How They’re Different
While users and groups can coexist within Azure AD and Server AD simultaneously, that is not the case for computer accounts. Azure does not offer the “domain join” feature that we have grown accustomed to. That is because Azure is about the web, an environment void of the traditional authentication protocols such as LDAP and Kerberos, but instead relies on web authentication protocols such as SAML, WS, Graph API and OAuth 2.0. Computers are connected to Azure. What this means is that computer accounts can either reside on-premise or in the cloud, but not both. (To learn about some of the biggest problems in managing Active Directory, see The Top Five Active Directory Management Pain Points.)
This isn’t as big a deal as it seems, however, as many organizations today actually have two types of computer fleets such as desktops and mobile devices. In this scenario, mobile devices could reside within Azure while desktops reside on-premise.
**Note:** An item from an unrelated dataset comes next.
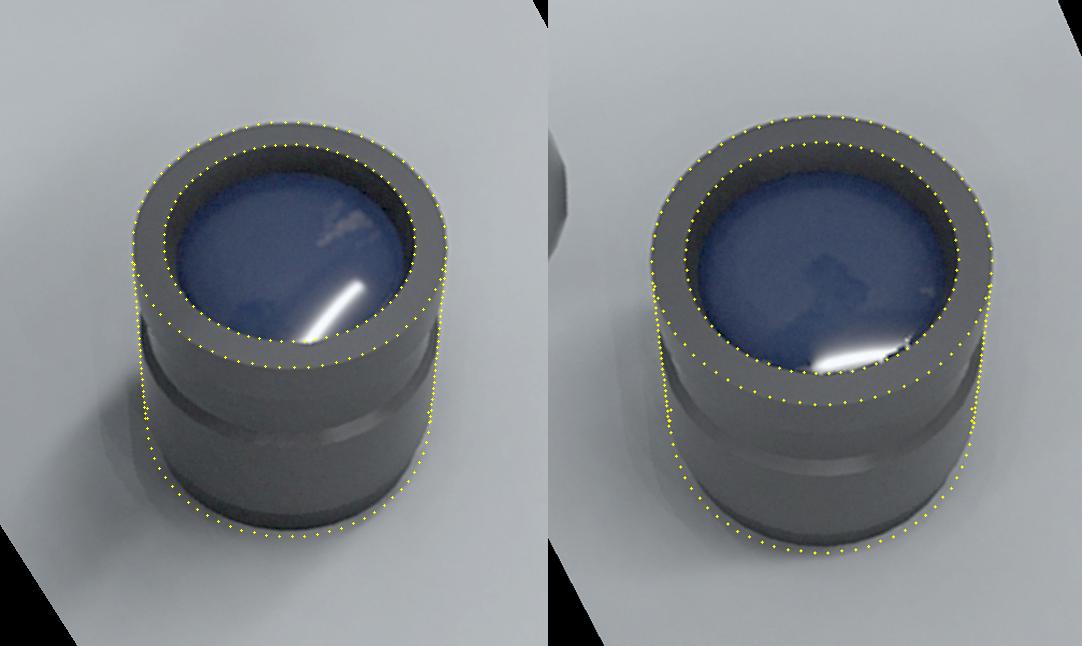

K–12 educational institutions that offer one-to-one laptop provisioning for students are a good fit as well for Azure, as thousands of laptops are reimaged at the end of every year, making them ideal candidates for Azure.
As mentioned, Azure AD has no Group Policy functionality, however, Azure devices can be managed by Microsoft Intune, which offers features such as update management and remote wipe should a device become compromised. Furthermore, Intune can be integrated with Microsoft SCCM to provide more granular device management.
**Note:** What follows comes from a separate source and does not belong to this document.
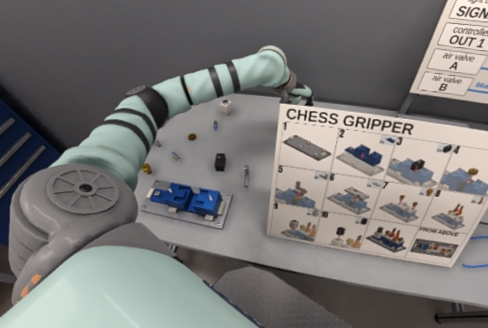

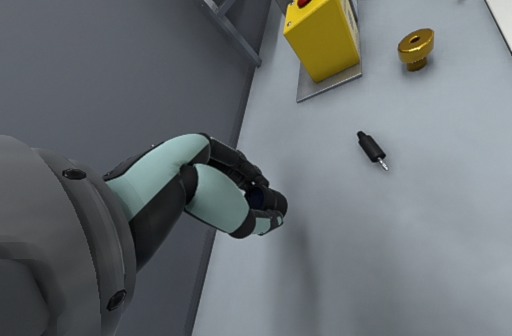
Azure AD Makes Life Easier for All Users Through IDaaS
The bottom line is this: Server AD is first and foremost a directory service solution while Azure AD, which has some directory service capabilities, is an identity solution. Identity management wasn’t an issue when Server AD was conceived, but is a critical element for today’s organizations.
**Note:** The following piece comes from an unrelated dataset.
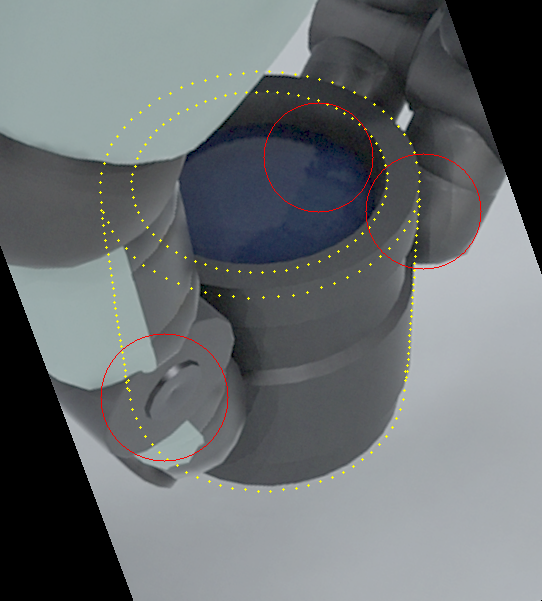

Users within just about any organization today utilize numerous cloud applications such as Office 365, Facebook, Saleforce.com, Dropbox, etc. When cloud applications first came to fruition, users had to authenticate into each and every application, which proved very inefficient and introduced security vulnerabilities as users had to manage multiple passwords in some cases, as cloud application vendors enforced different password policies.
Then came Federated Services which offered single sign-on or SSO. Initially this meant that the cloud application would divert the authentication process back to the user’s on-premise AD where a configured federated server would authenticate the user according to their local AD credentials. This made it easier for the user, but required a great deal of manual configuration for the IT teams, as a federated relationship had to be established for each and every application vendor.
And then came Identity as a Service (IDaaS) which is what Azure AD is all about. Azure AD handles the federation for hundreds of applications itself, allowing Azure AD users the ability to seamlessly jump from application to application almost as easily as traversing applications on their desktop. In a sense, Azure AD is a federation hub.
In addition, Azure AD offers organizations the ability to host a virtual domain controller in the cloud, offering users mobile authentication as well as redundancy in the instance of a total on-premise failure. Yes, Azure AD and Server AD do not replicate each other’s services, instead, they complement them, offering the best of both worlds to users today.